Even now, America could be angling to wring more from the Syrian Kurds. The decision to aid Turkey in the hunt for PKK militants could be a way of testing the YPG, seeing if they will fall in line with what the US wants. If they do not, the implied threat is that the US will leave Syria's Kurds to the mercy of the Turkish state.
What the US wants is a distinction between the YPG and the PKK; one that Turkey and the international community can accept. A public declaration, perhaps, that Syrian Kurds will not be bound to the PKK’s ideology. But in return for severing such links, the US is offering the Syrian Kurds nothing, except the continuation of apparently deliberate policy of occasional, inconsistent and unreliable support. The US will not give the Kurds heavier weapons, nor back any desire for statehood.
Such political manoeuvrings matter. The prospect of the US leaving the Kurds to face Turkey is a recipe for years of conflict, hampering the fight against ISIS and easing the victory of President Bashar Al Assad’s regime. Mr Erdogan is implacably opposed to any Kurdish presence on the border and is willing to stay in Syria for as long as it takes to clear the area completely.
Moreover, the conflict in Idlib is still burning, and Ankara's focus on the north-east is funnelling away resources. As The National reported over the weekend, medical workers inside the province are being kidnapped in significant numbers, a development that suggests a breakdown of law and order. The Turkish-Russian deal to create a demilitarised zone is still nominally in force there, but a deal that stops the regime attacking Idlib only to render the province lawless would hardly be a victory.

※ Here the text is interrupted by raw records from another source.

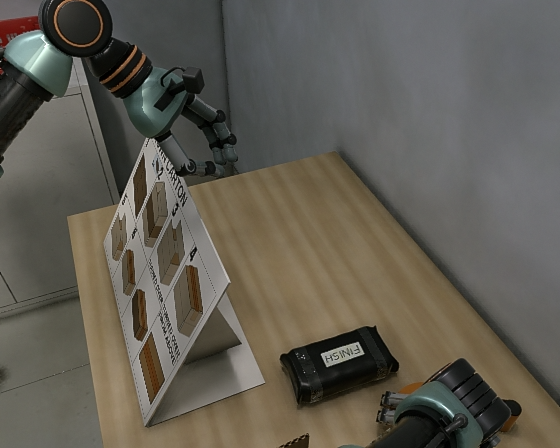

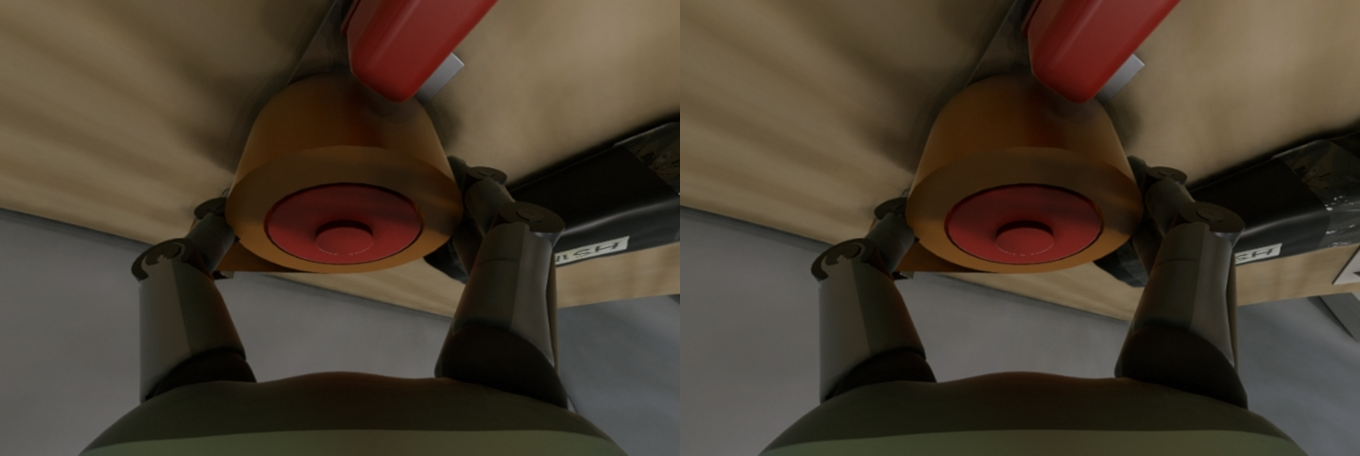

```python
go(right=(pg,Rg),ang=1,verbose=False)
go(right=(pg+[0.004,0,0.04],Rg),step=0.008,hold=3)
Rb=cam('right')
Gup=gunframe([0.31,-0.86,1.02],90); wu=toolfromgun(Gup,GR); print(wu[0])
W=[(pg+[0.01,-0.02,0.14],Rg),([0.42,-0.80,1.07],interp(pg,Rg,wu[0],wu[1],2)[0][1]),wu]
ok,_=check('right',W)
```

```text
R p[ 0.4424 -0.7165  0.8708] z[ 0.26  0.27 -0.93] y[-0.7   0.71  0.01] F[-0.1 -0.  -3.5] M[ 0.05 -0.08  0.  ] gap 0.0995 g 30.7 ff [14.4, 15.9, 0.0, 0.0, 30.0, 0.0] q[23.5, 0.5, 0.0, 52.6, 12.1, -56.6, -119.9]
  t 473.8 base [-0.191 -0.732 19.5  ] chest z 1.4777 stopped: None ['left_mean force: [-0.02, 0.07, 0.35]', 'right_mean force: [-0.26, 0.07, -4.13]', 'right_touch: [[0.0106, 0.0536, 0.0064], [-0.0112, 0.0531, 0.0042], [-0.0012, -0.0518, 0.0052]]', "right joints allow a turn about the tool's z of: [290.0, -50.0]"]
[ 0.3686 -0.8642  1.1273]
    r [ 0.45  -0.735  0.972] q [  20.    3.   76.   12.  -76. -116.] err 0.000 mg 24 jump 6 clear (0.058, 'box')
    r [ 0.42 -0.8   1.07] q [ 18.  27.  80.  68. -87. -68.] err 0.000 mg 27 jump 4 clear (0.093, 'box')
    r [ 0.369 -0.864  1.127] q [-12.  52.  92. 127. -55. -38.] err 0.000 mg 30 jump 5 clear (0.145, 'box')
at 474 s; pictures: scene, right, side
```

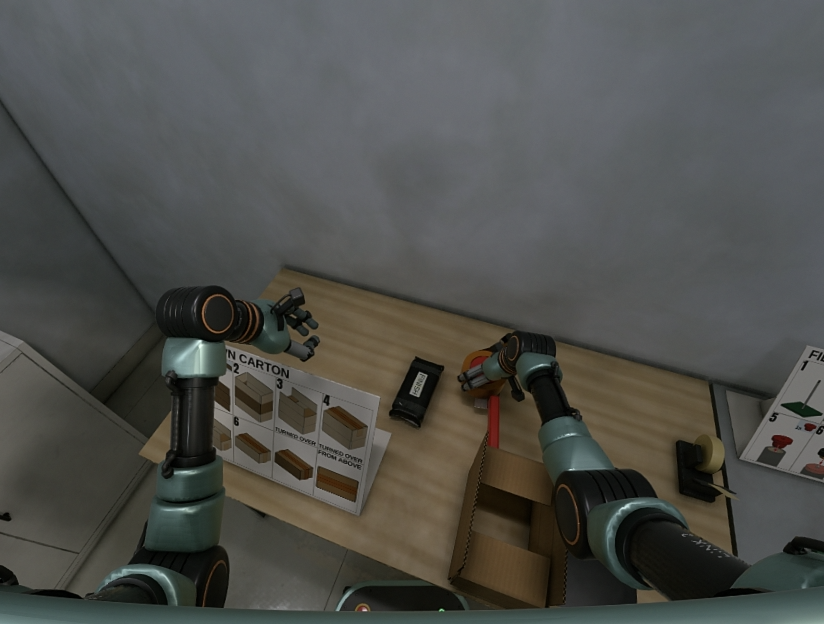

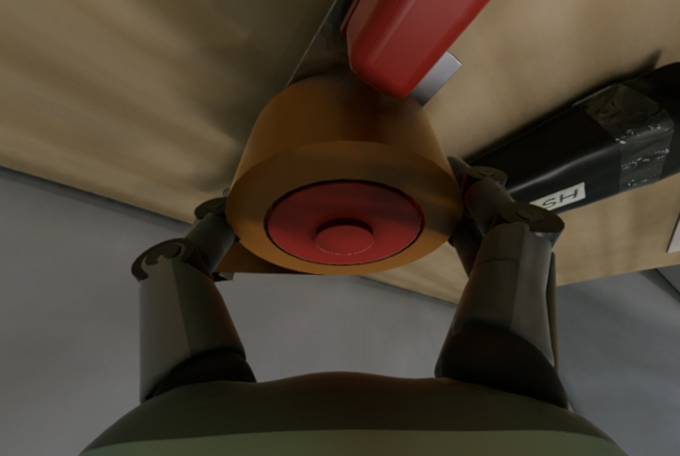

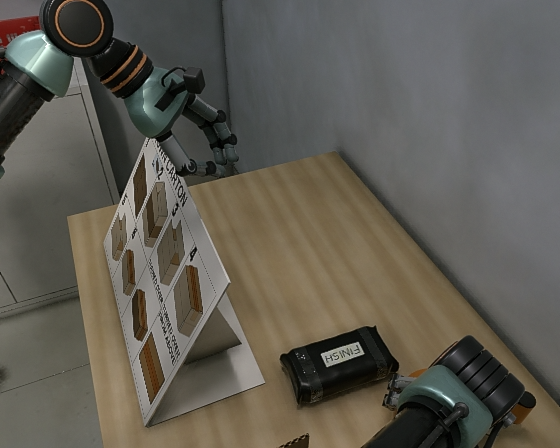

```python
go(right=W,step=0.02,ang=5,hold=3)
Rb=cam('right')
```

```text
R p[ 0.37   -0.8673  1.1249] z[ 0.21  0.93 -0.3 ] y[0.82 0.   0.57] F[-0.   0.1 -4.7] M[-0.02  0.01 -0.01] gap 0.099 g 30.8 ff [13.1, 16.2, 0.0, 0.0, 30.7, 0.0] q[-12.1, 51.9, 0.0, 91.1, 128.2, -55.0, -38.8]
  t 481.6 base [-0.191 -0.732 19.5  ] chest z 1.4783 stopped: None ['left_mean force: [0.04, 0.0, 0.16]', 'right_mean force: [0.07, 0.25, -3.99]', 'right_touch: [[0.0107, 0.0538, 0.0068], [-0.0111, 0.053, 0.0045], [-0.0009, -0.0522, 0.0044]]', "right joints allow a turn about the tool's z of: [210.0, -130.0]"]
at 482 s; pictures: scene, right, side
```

While the world is watching Idlib, the Kurdish part of the story is playing out largely unnoticed. Having already been abandoned by Washington twice just this year – in Afrin in early 2018 and in Manbij over the summer – this sudden rapprochement with Ankara does not bode well for the Syrian Kurds. Whether they can ever distance themselves politically from Kurds across the border is one question. Whether such a declaration, even if it happened, would be enough to halt the aggression from a Turkey governed by Mr Erdogan is quite another.
What is certain is that time is running out. The fight against ISIS and the wider war are lurching towards an end. It is a tragedy for the Syrian Kurds, squeezed between Damascus and Ankara, that the US − supposedly their closest ally − appears intent on placing them under even greater pressure.